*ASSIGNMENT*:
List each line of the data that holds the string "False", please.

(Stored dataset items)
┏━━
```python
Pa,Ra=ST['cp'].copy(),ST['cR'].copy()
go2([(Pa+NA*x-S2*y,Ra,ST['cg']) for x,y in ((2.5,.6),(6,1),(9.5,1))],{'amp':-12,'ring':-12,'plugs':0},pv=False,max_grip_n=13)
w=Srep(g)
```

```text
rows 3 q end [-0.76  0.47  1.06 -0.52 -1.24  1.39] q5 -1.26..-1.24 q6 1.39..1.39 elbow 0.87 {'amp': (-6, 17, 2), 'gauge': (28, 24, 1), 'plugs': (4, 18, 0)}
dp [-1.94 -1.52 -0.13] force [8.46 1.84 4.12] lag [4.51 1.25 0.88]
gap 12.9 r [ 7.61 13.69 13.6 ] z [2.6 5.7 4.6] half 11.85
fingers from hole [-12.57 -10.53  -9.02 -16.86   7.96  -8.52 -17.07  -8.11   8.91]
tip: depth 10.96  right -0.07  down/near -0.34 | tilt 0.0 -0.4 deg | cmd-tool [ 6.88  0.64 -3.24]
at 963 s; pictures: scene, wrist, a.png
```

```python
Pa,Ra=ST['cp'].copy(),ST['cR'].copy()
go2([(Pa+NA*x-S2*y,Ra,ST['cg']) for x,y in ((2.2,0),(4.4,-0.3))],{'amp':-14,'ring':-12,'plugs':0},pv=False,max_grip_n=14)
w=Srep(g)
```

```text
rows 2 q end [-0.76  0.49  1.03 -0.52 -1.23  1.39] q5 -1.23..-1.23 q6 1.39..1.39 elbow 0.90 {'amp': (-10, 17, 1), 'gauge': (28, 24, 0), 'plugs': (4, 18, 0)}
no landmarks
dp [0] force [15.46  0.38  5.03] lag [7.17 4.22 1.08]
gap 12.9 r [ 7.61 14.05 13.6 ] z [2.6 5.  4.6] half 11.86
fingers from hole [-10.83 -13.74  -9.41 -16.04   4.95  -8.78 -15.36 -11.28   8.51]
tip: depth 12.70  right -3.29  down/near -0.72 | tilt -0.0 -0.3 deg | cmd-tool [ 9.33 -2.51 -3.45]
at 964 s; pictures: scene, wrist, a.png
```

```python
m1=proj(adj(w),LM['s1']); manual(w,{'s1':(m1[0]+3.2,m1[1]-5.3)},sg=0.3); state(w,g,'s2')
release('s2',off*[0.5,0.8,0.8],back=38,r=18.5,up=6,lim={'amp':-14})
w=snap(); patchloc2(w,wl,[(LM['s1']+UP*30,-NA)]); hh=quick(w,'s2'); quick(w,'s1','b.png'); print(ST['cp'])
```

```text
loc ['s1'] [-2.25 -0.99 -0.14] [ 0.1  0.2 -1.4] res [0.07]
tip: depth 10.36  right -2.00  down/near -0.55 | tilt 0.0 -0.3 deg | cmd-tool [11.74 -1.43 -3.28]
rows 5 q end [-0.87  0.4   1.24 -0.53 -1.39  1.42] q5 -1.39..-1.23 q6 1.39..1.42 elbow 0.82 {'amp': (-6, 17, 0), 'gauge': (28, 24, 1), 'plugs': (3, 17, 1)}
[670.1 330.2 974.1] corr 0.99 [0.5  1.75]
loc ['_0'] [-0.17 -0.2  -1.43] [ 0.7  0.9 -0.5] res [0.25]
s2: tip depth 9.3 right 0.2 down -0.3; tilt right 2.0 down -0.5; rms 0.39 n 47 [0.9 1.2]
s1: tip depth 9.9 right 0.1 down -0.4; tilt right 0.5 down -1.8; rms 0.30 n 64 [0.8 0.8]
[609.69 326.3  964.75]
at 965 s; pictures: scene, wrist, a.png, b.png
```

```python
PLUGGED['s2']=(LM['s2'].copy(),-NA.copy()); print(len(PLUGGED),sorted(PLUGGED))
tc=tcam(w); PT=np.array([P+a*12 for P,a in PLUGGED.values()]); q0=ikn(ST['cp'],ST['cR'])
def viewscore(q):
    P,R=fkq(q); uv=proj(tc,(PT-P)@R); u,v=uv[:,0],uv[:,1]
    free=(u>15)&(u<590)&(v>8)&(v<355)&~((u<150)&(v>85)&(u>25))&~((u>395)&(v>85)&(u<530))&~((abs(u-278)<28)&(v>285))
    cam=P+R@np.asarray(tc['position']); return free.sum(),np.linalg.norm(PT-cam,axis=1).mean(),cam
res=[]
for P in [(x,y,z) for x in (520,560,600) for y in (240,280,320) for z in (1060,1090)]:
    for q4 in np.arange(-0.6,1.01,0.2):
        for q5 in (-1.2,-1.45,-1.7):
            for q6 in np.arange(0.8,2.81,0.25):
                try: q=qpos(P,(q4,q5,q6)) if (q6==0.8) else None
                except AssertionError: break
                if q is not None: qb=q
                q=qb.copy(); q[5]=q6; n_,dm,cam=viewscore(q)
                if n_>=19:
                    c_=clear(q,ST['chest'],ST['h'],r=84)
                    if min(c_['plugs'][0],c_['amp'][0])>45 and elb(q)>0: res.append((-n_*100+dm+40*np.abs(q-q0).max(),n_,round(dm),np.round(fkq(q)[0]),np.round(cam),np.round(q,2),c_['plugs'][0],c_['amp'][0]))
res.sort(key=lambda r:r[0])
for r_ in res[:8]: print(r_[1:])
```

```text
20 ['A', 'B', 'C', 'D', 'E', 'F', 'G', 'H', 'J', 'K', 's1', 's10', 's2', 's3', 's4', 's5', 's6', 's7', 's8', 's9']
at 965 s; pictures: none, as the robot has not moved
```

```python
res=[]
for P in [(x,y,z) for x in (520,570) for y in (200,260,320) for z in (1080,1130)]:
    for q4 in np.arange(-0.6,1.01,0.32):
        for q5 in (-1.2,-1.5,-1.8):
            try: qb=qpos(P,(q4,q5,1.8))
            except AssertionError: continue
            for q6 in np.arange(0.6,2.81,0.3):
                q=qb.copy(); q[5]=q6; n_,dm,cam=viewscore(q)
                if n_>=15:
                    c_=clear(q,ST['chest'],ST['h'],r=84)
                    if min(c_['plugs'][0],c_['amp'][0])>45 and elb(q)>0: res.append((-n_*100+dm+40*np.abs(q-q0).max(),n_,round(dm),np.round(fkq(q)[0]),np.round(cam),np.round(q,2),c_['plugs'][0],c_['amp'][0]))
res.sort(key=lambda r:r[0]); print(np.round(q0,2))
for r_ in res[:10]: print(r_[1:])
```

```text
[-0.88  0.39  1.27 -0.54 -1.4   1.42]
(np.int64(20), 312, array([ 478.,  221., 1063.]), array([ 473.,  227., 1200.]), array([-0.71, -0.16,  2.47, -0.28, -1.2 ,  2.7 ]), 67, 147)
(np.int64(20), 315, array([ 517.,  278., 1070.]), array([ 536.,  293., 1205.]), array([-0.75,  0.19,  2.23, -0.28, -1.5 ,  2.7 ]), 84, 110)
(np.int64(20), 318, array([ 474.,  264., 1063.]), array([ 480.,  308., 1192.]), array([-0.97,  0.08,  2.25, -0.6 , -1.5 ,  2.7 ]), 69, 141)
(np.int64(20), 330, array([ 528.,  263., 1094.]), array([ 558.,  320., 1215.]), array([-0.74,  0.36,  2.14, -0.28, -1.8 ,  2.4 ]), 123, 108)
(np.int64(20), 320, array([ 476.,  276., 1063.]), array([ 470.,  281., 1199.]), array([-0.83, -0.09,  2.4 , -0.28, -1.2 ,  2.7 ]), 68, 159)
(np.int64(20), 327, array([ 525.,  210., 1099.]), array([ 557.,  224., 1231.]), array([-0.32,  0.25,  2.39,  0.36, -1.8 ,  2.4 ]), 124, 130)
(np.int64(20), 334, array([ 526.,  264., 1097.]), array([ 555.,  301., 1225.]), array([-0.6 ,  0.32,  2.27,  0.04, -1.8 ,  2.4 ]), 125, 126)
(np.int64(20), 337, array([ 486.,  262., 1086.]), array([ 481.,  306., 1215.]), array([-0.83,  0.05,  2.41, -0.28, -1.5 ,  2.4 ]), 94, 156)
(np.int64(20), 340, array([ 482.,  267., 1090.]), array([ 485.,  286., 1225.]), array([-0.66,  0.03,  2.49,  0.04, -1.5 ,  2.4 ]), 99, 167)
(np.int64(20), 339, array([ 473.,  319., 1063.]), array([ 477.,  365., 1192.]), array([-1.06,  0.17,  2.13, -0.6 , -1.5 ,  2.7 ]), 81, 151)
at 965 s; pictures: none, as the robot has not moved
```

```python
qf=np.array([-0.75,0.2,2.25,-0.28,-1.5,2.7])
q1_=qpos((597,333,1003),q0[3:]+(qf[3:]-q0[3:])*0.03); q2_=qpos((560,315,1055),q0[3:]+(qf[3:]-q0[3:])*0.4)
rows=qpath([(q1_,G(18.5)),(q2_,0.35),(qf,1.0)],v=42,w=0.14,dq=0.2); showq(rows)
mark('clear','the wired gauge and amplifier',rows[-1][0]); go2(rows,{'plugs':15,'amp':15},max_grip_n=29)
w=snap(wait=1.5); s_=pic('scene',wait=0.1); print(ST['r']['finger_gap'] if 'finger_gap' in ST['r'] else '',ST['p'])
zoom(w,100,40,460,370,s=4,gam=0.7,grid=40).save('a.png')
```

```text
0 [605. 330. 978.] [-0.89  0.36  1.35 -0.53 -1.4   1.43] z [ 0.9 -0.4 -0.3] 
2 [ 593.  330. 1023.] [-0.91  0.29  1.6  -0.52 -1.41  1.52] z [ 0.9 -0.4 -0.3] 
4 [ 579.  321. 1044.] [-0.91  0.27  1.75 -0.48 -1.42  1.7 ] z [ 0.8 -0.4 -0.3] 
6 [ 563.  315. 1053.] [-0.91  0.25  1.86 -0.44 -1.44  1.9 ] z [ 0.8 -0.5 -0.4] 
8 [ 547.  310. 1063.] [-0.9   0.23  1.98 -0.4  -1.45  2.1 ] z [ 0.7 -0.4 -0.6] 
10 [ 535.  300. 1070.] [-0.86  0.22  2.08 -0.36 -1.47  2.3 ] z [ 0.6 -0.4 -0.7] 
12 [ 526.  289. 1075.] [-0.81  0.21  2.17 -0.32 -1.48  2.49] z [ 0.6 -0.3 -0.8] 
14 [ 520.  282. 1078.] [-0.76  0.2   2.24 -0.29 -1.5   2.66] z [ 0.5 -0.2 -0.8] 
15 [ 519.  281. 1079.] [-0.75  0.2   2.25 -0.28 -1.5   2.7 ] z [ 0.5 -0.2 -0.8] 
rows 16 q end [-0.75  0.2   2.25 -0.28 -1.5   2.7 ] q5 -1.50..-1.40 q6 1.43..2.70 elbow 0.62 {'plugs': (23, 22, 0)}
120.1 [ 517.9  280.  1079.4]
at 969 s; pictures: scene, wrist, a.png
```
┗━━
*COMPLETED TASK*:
go2([(Pa+NA*x-S2*y,Ra,ST['cg']) for x,y in ((2.5,.6),(6,1),(9.5,1))],{'amp':-12,'ring':-12,'plugs':0},pv=False,max_grip_n=13)
go2([(Pa+NA*x-S2*y,Ra,ST['cg']) for x,y in ((2.2,0),(4.4,-0.3))],{'amp':-14,'ring':-12,'plugs':0},pv=False,max_grip_n=14)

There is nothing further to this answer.